For faculty types out there, I'm curious... how much grading do you do?  For my undergrad class, I help grade the midterm and final, and take on grading the first programming assignment myself (1 of 8 class assignments).  Is this a lot, a little, more or less normal?  Comments welcome. 


Anonymous said...

I don't grade homeworks anymore. I try to set up programming HWs so they can be graded using a script, and let the TAs hand-grade written HWs.

I have always graded exams myself, because I find it the best way to see what the students really know, and I find it more overhead to train the TAs to give the right partial credit than to do it myself. (I have also never had a class of more than 40 students, though this semester I had two sections of 40 each.)

(As an aside: the time required always amazes me. If I spent 5 minutes grading each exam -- just 5 minutes! -- then grading 80 exams would take 6+ hours.)

This semester, for the first time, I am trying a multiple choice exam given on-line that gets graded automatically. This was a time-saving device (I'm traveling immediate after the exam); I'll have to see how well I feel it captures students' knowledge of the material.

JeffE said...

What is this "more TAs" of which you speak, earthling?

Dave said...

I never graded homeworks, but I helped grade exams in big programming classes (150-200 students), and I graded exams by myself in small theory classes (12-25 students). In each case the grading took 4-6 hours per exam depending on the class size, and we had three exams and a final. I always bought pizza for the TAs during our exam-grading marathons.
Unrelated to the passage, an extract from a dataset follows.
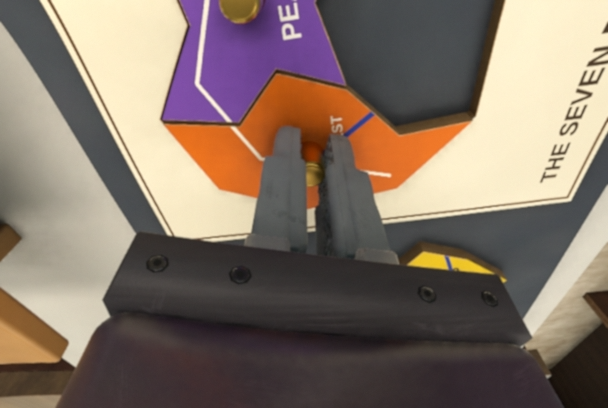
The pizza seemed to function effectively as Napoleon Bonaparte's "bit of colored ribbon".

In the big programming classes, I felt that I got a decent idea of where the students were at homework-wise by the questions in class and in office hours and on our web-based forum for asking homework questions.
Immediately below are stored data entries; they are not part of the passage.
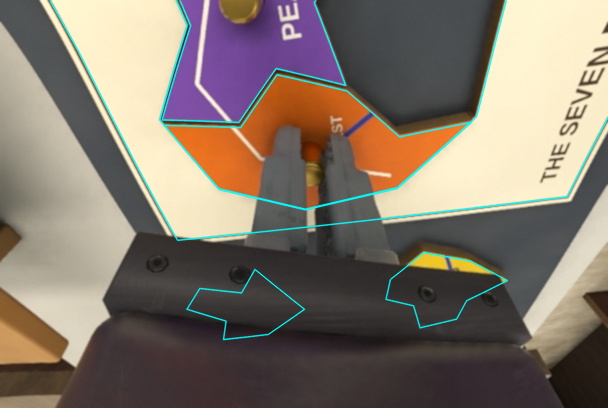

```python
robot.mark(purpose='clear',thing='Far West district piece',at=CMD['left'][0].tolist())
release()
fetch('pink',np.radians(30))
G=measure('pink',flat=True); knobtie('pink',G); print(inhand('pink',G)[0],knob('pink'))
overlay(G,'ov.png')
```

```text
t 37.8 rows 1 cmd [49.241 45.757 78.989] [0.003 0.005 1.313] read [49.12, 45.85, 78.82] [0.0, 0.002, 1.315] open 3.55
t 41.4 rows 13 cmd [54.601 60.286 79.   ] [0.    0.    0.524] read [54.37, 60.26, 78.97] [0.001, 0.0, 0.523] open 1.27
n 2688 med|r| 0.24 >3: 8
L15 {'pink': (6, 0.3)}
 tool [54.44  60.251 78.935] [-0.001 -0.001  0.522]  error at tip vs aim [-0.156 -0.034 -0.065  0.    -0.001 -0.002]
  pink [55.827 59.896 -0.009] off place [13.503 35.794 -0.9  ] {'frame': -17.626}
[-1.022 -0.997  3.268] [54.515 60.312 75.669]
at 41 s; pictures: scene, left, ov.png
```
"But doesn't that bias you towards only students that participate in class and/or actively seek help in office hours or on forums?", you might ask. Yes, yes it does.

Peter said...

As a faculty member at four-year teaching-oriented college, the answer to "how much grading do you do?" is "all of it". Everything that is graded is graded by me.

Arka Bhattacharya said...

I am doubtful about the non-linear characteristics which you spoke regarding the grading system? What might be the variables involved for such a characteristic? I think we should think about some poly-time algorithm to solve this issue.It will be a great open problem.

zoren said...

I'm not a teacher but i agree with you.The primary concern of the teacher is the student. they are graded by performance in class and giving grdes to each student is not an easy task. I remember my teacher once said when i fail my exam. if only i can give you high grades i will but it doesnt depent on me, its you who made your grade im here to teach you and your here to learn its all up to you, she said. my point is teachers should not be blame for the failure of the student.what teachers mostly encounter is the parent complains.

Usman said...

I do almost all the grading myself, save for the assignments. In my experience, the time spent on grading a final exam is inversely proportional to the time spent in making the final exam. I always prefer designing conceptual exams which require brief responses, preferably given on the space on question paper. I've always disliked open-ended questions both as a student and now as a faculty member as students tend to write long stories. I actually put a line limit on the answers. But I guess, this also depends on the field, mine being CS.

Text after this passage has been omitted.